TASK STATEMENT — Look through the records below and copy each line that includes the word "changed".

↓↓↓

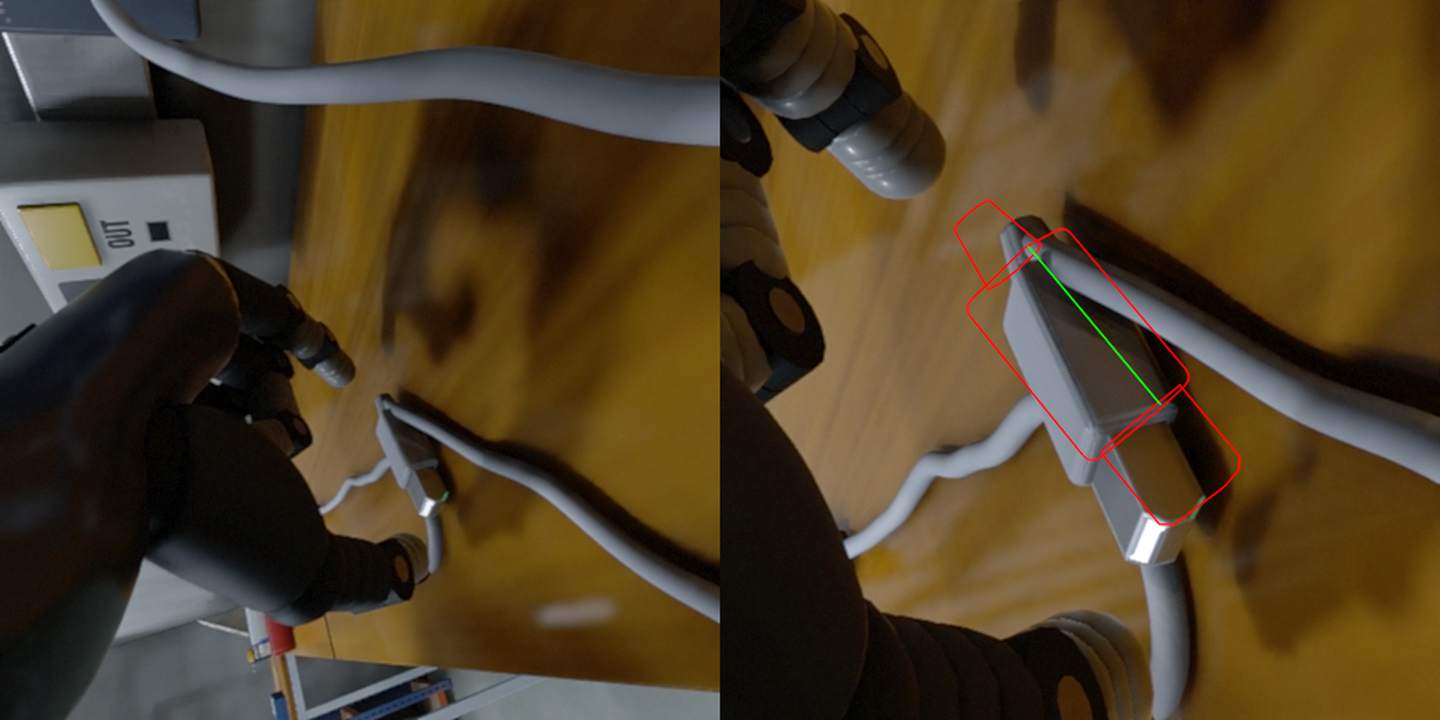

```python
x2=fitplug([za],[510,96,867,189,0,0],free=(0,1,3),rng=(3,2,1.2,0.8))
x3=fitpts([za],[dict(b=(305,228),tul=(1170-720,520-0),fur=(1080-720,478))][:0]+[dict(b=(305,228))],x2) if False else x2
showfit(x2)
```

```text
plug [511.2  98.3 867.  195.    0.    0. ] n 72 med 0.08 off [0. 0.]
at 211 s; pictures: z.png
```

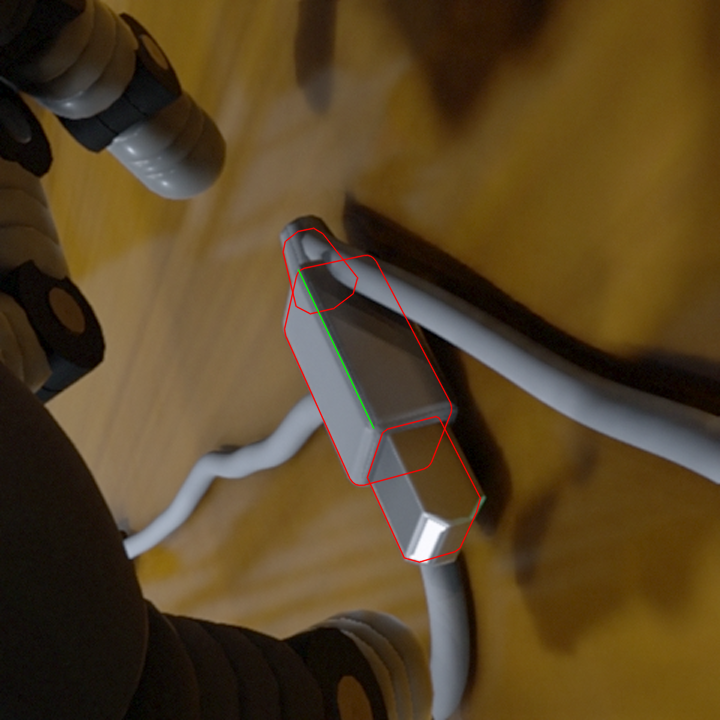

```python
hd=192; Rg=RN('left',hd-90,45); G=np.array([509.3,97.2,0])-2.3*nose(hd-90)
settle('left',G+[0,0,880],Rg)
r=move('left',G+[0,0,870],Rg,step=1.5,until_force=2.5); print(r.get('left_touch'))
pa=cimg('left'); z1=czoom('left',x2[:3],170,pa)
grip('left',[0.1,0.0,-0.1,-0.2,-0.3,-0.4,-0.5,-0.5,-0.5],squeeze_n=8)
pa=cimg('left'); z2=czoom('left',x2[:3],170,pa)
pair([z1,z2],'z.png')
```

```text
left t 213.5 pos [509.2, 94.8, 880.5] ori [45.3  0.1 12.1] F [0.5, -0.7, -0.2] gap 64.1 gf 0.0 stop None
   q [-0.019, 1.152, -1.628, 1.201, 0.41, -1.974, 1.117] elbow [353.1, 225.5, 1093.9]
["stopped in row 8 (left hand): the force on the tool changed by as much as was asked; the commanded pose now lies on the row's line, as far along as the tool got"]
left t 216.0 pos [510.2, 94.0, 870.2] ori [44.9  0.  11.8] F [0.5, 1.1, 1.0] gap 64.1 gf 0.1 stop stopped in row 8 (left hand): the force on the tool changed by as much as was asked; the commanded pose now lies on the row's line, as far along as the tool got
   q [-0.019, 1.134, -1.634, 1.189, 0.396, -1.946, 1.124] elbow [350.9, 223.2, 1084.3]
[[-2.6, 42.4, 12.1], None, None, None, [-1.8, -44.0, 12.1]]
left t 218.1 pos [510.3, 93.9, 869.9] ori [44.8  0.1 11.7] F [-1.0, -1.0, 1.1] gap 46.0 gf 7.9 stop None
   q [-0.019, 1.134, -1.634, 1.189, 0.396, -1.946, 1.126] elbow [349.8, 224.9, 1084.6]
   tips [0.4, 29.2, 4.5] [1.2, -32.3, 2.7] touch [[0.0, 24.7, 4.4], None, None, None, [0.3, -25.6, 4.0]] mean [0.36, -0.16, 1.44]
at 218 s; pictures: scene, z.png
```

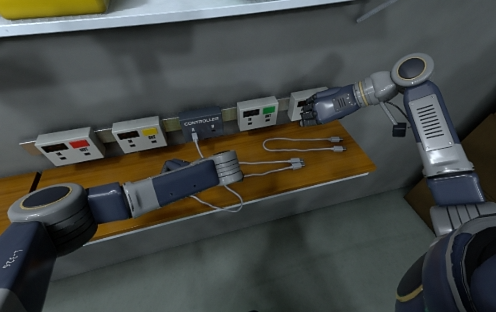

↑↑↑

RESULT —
["stopped in row 8 (left hand): the force on the tool changed by as much as was asked; the commanded pose now lies on the row's line, as far along as the tool got"]
left t 216.0 pos [510.2, 94.0, 870.2] ori [44.9  0.  11.8] F [0.5, 1.1, 1.0] gap 64.1 gf 0.1 stop stopped in row 8 (left hand): the force on the tool changed by as much as was asked; the commanded pose now lies on the row's line, as far along as the tool got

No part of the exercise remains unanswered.